I am very confused by this article title in New Yorker:

How Much Do Pacquiao-Mayweather Tickets Cost?

Shouldn't it be "How much does"? Why do?

1 Answer 1


The answer is

How much do Pacquiao-Mayweather tickets cost? (Better off without capitalization when you're asking a question from your friend)

The misunderstanding, I believe, is caused by these two guys: Pacquaio and Mayweather.

If you run into this kind of problem, I suggest

1. Finding out what the verb is pertaining to:

Isn't the sentence like this?

How much does/do ____ cost?

We need to fill that blank with either something or somethings. To find out which, do the next step.

2. Omitting the elements of the noun phrase:

What are the words in this phrase? Pacquiao-Mayweather and tickets. We eliminate both. The one that makes sense, has the head of the phrase.

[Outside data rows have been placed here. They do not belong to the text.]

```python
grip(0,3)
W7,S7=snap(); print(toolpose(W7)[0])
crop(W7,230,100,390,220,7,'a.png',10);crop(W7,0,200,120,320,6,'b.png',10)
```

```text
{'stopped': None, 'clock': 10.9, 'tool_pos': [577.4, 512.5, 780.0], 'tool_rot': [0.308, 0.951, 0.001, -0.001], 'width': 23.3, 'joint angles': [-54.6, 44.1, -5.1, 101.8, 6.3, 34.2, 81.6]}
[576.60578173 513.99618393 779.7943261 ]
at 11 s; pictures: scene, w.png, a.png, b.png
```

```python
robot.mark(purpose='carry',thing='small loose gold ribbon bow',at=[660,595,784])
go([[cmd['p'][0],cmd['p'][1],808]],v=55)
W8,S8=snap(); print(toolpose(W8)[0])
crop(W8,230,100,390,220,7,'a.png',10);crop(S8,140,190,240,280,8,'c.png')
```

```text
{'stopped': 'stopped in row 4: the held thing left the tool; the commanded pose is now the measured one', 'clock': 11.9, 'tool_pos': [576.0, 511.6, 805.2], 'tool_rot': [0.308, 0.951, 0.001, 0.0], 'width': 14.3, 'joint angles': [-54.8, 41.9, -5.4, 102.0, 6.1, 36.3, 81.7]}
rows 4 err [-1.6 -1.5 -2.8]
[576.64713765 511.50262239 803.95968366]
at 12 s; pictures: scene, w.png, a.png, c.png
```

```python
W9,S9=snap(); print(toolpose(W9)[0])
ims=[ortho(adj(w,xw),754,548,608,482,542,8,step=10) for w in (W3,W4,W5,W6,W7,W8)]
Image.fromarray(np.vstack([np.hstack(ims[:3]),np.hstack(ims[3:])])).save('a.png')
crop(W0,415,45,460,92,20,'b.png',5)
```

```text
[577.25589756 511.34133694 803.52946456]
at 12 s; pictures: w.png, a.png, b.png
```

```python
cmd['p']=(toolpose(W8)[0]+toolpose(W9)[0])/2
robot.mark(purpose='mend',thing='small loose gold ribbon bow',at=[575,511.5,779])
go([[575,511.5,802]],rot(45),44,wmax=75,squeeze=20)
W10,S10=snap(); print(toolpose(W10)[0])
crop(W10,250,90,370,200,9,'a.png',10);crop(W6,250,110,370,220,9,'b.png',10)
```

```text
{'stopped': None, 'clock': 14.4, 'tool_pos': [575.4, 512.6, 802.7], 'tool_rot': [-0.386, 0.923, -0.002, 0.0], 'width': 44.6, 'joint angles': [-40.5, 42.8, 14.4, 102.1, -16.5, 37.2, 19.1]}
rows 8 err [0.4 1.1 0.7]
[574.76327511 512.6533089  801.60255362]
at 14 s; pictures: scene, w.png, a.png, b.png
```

How much do * Pacquiao-Mayweather cost?

How much do tickets cost?

You see, the price is about the tickets. So, tickets is the head of the noun phrase.1

3. Applying the subject-verb agreement:

Verbs, generally, follow (or agree with) the nouns they're pertaining to. In this step, after we have identified the head of the noun phrase, we have to write a verb that agrees with it.

Tickets is a plural noun. So, the verb needs to be plural.

How much do/does tickets cost?

Done like a charm! 2 :)

1: If you want a more comprehensive way of determining the head of noun phrases, visit here.
2: If things are still vague, you can leave me a comment.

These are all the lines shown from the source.